Did you get an immediate gut feeling of “that’s a rip-off”, “that’s a bargain”, “that’s fair”, “kinda OK”?

Maybe Bohemian Coding thinks that the have time to decide about the price because they have at least 6 months before people need to buy the new licenses. I know many people at Bohemian Coding, and they’re smart and passionate. But I wouldn’t suggest putting the announcement off until that moment. Look at what’s happened with Smile’s announcement of TextExpander 6 going to a subscription-based model. Lots of backlash from the customers and the media. Mainly because the people thought they got the price wrong. Then Smile adjusted the prices to a level that seemed reasonable to more people, especially to the existing customer base.

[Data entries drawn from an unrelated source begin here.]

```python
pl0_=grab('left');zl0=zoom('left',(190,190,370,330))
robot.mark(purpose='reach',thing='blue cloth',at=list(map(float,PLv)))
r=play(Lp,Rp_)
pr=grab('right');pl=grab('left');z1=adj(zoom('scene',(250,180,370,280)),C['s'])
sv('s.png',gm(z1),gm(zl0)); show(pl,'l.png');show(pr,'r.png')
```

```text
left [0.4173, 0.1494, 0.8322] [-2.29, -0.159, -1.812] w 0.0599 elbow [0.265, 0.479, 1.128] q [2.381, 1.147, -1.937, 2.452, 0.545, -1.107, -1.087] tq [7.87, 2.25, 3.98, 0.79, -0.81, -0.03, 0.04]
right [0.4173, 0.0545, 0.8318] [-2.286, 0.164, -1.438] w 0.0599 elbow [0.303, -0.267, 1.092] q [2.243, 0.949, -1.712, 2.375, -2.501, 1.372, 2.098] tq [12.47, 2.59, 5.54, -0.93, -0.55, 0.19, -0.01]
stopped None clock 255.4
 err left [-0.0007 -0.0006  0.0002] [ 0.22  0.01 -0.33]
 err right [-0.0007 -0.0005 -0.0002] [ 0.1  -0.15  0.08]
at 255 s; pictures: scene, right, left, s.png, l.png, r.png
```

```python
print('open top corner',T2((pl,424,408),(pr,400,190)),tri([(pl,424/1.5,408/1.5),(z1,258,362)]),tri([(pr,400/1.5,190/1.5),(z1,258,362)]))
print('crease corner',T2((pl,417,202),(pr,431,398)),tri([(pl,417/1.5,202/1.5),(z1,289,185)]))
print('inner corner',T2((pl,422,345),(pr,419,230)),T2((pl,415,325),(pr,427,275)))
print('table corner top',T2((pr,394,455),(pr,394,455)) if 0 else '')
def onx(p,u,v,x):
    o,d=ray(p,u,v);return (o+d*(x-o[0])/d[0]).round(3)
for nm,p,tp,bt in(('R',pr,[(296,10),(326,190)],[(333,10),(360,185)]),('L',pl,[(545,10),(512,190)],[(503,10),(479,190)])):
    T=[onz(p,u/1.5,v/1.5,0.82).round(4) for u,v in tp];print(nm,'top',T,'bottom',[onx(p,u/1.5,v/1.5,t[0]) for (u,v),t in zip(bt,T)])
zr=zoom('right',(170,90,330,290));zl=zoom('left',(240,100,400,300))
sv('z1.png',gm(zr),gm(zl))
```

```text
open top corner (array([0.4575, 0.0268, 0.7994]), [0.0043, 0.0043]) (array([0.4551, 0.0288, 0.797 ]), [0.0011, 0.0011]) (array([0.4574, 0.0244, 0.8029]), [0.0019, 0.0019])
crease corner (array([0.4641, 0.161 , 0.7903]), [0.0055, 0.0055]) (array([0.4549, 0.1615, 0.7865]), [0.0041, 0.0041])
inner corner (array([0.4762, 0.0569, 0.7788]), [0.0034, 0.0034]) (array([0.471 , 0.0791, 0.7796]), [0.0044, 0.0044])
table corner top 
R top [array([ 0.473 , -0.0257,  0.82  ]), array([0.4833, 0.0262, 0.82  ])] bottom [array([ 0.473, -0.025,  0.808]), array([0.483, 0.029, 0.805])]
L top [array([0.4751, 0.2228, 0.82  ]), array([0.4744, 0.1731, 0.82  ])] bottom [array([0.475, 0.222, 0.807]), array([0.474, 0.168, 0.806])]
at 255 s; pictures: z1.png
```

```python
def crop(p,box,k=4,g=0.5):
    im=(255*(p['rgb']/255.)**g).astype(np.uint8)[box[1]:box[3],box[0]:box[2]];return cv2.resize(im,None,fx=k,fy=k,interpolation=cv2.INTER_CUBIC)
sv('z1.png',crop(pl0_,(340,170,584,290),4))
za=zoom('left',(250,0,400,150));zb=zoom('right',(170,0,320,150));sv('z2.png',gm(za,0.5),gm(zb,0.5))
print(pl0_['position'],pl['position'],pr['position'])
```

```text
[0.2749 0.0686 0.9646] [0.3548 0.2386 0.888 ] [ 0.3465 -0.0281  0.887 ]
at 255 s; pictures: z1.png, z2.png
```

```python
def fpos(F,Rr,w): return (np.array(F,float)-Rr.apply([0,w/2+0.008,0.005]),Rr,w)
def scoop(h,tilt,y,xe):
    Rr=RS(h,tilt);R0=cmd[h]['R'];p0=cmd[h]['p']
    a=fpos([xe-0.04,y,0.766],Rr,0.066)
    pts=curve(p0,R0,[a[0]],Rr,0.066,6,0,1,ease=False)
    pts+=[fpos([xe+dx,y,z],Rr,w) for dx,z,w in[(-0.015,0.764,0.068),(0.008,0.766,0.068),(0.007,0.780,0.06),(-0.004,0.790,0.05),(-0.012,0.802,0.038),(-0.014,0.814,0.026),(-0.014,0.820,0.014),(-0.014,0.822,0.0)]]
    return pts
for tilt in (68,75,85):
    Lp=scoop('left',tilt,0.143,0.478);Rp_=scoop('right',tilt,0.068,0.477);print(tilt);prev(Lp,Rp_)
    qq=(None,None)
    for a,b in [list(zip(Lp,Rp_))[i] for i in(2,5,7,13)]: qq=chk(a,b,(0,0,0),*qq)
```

If Sketch announces the pricing now, they’ll remove the speculations and will still have time to adjust the pricing strategy before new scheme goes into effect, before first people are billed.

Pricing is hard. Pricing is psychology. Don’t let people guess what you pricing will be. Tell them the price, then observe the reaction.

Update:

The blog post from Sketch was updated with the pricing decision, after they got questions from customers. Now they have to watch the reaction and have a thick skin.